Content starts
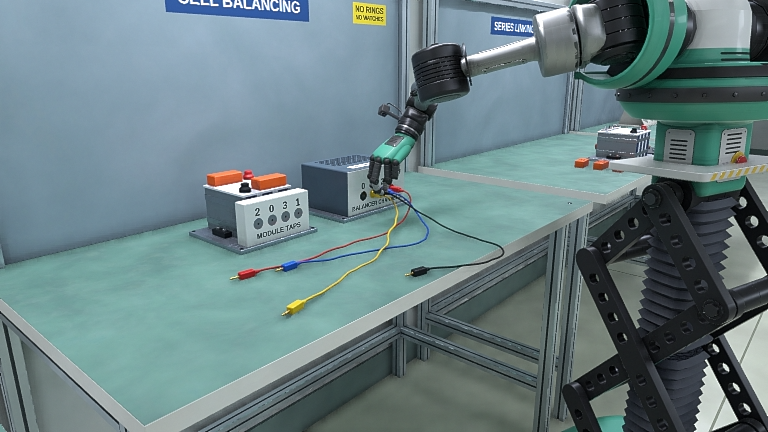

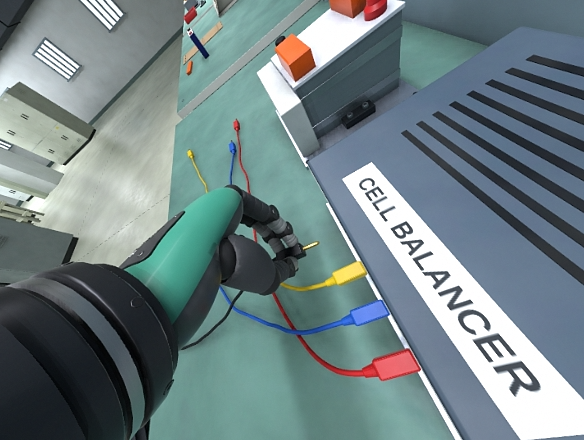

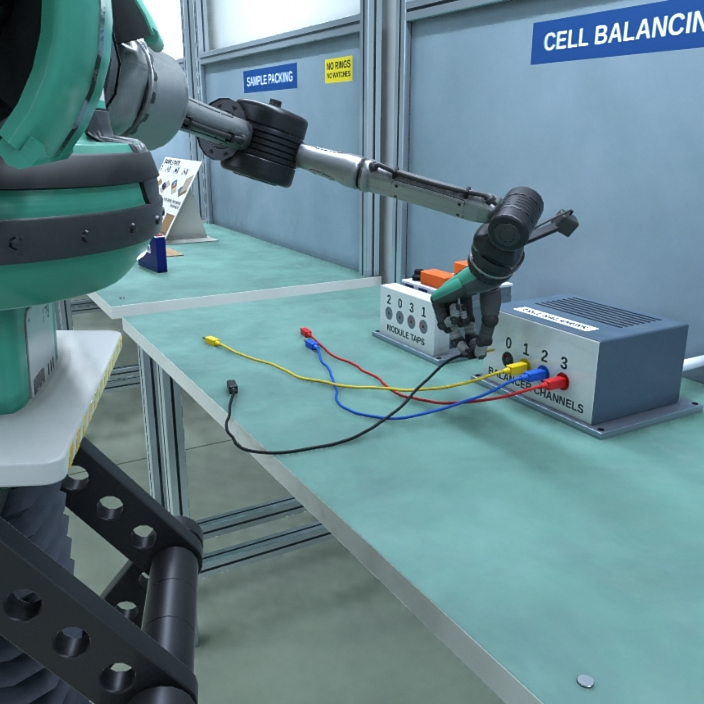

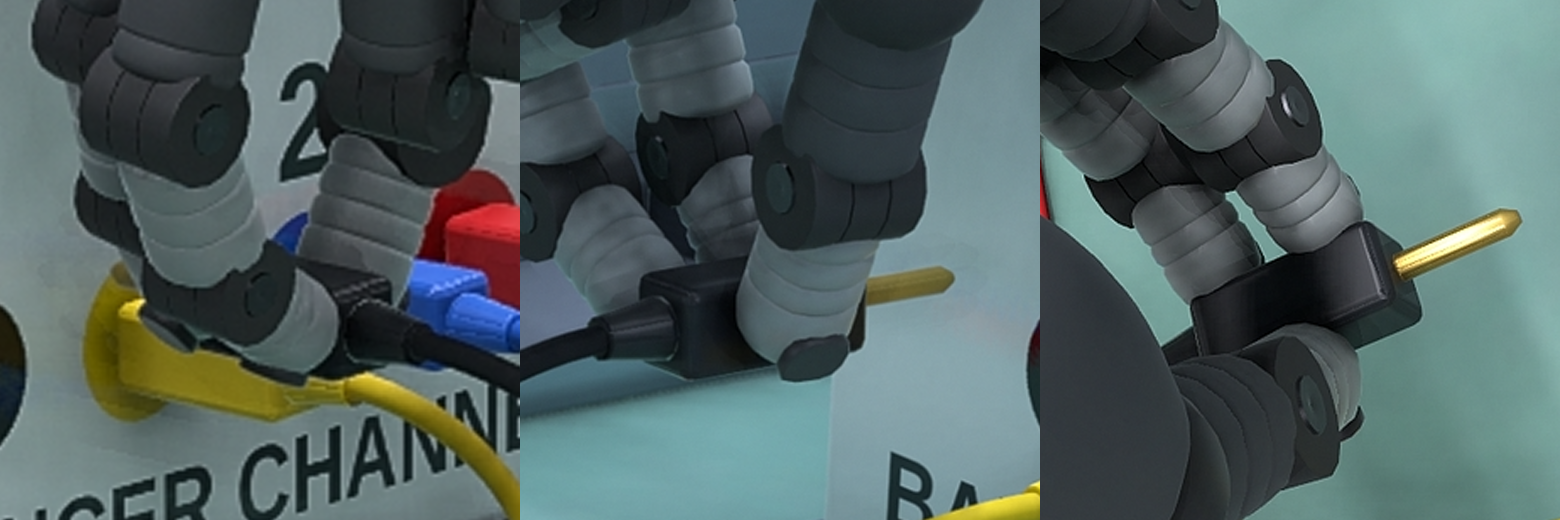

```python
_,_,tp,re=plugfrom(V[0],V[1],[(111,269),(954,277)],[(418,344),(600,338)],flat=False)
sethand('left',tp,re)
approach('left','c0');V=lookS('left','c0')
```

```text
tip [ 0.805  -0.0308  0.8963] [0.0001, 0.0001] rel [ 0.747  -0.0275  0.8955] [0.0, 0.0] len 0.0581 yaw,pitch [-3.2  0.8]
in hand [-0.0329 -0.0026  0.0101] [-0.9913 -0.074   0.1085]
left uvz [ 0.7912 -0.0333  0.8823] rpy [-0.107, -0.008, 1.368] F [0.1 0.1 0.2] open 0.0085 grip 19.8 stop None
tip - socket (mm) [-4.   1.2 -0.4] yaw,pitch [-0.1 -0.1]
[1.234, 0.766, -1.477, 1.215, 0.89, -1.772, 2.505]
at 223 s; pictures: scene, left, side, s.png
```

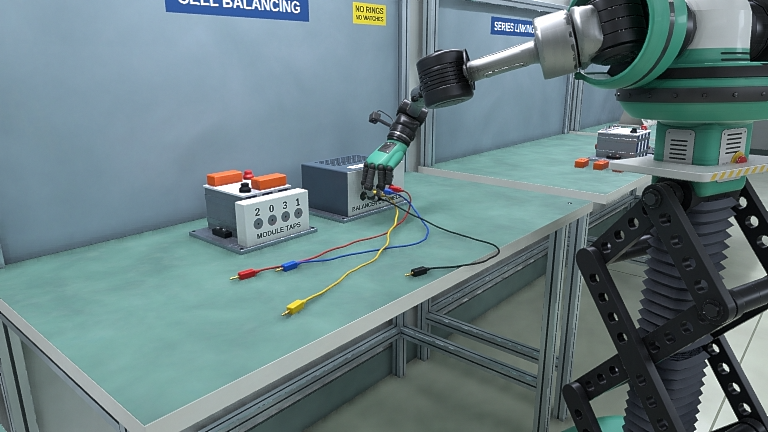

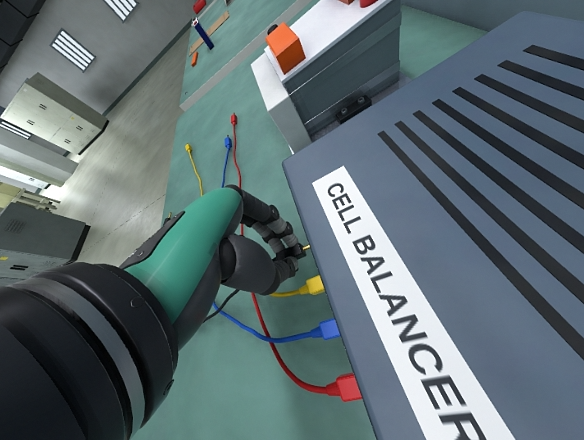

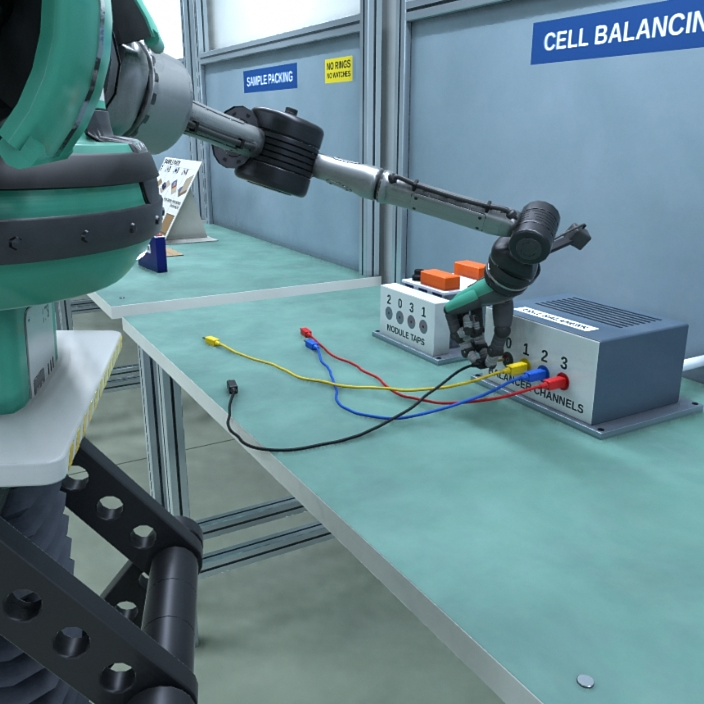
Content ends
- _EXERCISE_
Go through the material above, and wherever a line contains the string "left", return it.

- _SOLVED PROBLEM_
sethand('left',tp,re)
approach('left','c0');V=lookS('left','c0')
left uvz [ 0.7912 -0.0333  0.8823] rpy [-0.107, -0.008, 1.368] F [0.1 0.1 0.2] open 0.0085 grip 19.8 stop None
at 223 s; pictures: scene, left, side, s.png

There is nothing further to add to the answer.